According to the Administration on Aging, part of the Department of Health and Human Services, there were 39.6 million people 65 and older in 2009 (the latest year for which data is available), or 12.9 percent of the U.S. population, about one in every eight Americans. By 2030, there will be about 72.1 million older persons, more than twice the number in 2000. Representing 12.4 percent of the population in 2000, people 65 and older are expected to grow to be 19 percent of the population by 2030.

“Dr. Dugan is an outstanding leader, clinician and investigator,” said Tom Elasy, M.D., MPH, Ann and Roscoe R. Robinson professor of Clinical Research at the Diabetes Center and director of the Division of General Internal Medicine and Public Health. “Her clear and compelling vision for Geriatric Medicine resonates well with our priorities.”

Dugan said there’s a strong need for more innovative and effective ways to care for seniors. “It’s an emotionally and financially difficult situation for many families. They love their parents, or aunt or uncle or spouse, and will do anything for them, but they encounter a system that’s extremely difficult or impossible to navigate to get the health care they need. The future of our country and the world can benefit from a different approach.”

Dugan said caring for the elderly also affects the economic growth of the country. She sees a need for better preventive geriatric medicine.

“If we continue our current health care approach for older individuals — if you just run the demographic numbers — it’s going to be devastating financially and also an impairment to economic growth in our country,” she said. “When an older individual is ill and the system can’t deal with them, then the family takes on that challenge, impacting the workforce that’s supposed to be driving the economic engine of this nation.

“There’s a compelling need to bring some of the research that’s gone into aging and geriatrics into the clinic more rapidly than is being done right now,” Dugan said. “In a practical sense, if we don’t do a better job of keeping people of all ages healthy, no Obamacare or anything can keep the financial result from being devastating. I think we can provide much better care of older individuals, using preventive geriatrics along with research to provide outstanding innovative health care of seniors.”

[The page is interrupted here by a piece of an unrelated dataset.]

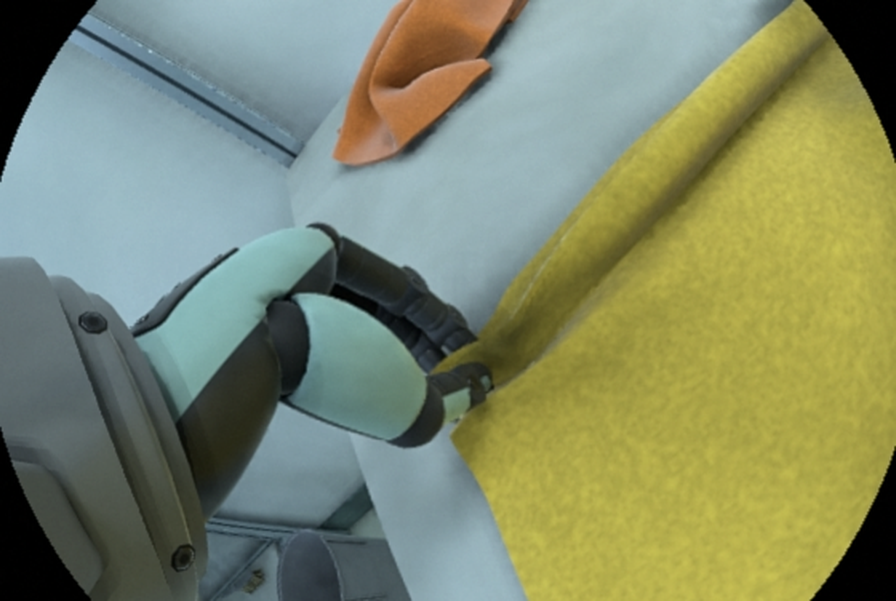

Before joining the UCSD faculty in 2005 with joint appointments in Medicine and Neurosciences, Dugan was at Washington University for 11 years, where she cared for patients with dementia and Alzheimer’s.

She received her bachelor’s degree in Life Sciences from Massachusetts Institute of Technology, and her medical degree from The Ohio State University College of Medicine. She completed residency training in Internal Medicine at the University of California, San Francisco, and was chief resident in Medicine her final year.

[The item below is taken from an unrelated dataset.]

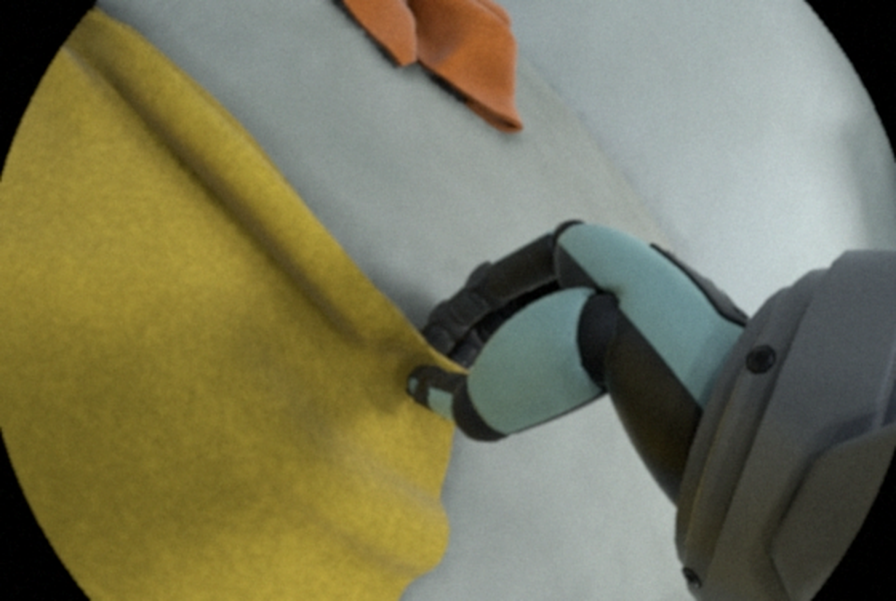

Her interest in the aging brain emerged during her residency, after which she completed a geriatric fellowship at Stanford.

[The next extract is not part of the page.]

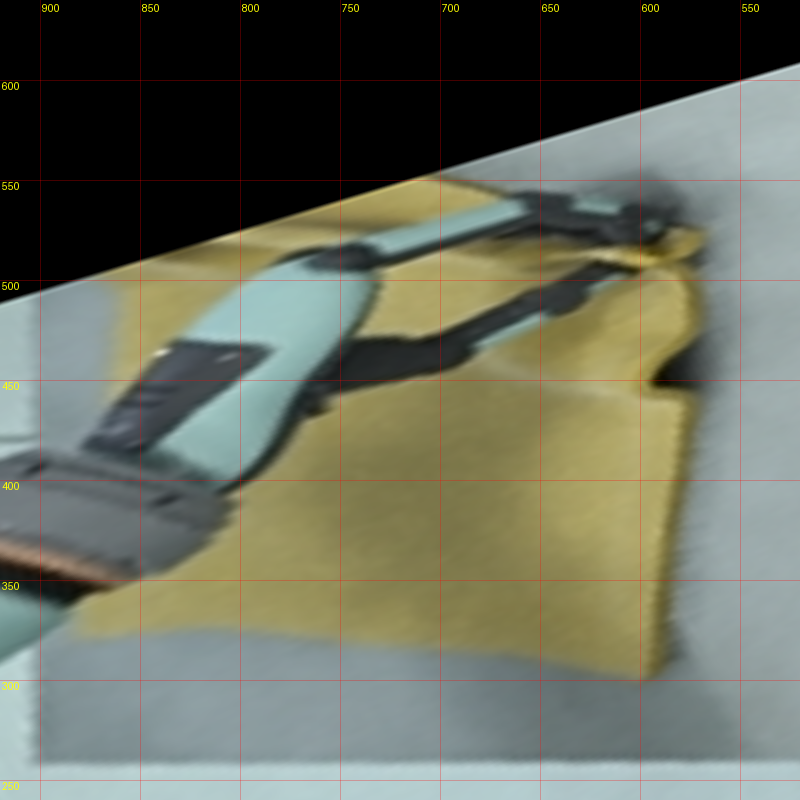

“I realized that about 25 percent of my patients were over 65. They have different care needs, different diseases. I didn’t feel like I had the expertise to do a good job, and I realized this is who we’re going to be caring for in the future, recognizing that the demographics even then were aging.”

Dugan said that every family should be fortunate enough to spend quality time with its older members.

“I had very good luck. I knew all four of my grandparents; both my paternal grandfather and my maternal grandmother lived to a very old age. My parents are both very healthy seniors and my son has very healthy grandparents. There’s a value in knowing these adults as really wonderful family members.”

Dugan and her husband, Paul Demediuk, a research and IT manager at UCSD, have an 8-year-old son, Brendan. “We’re very excited to be in Nashville and to live closer to our families in Ohio and Illinois.”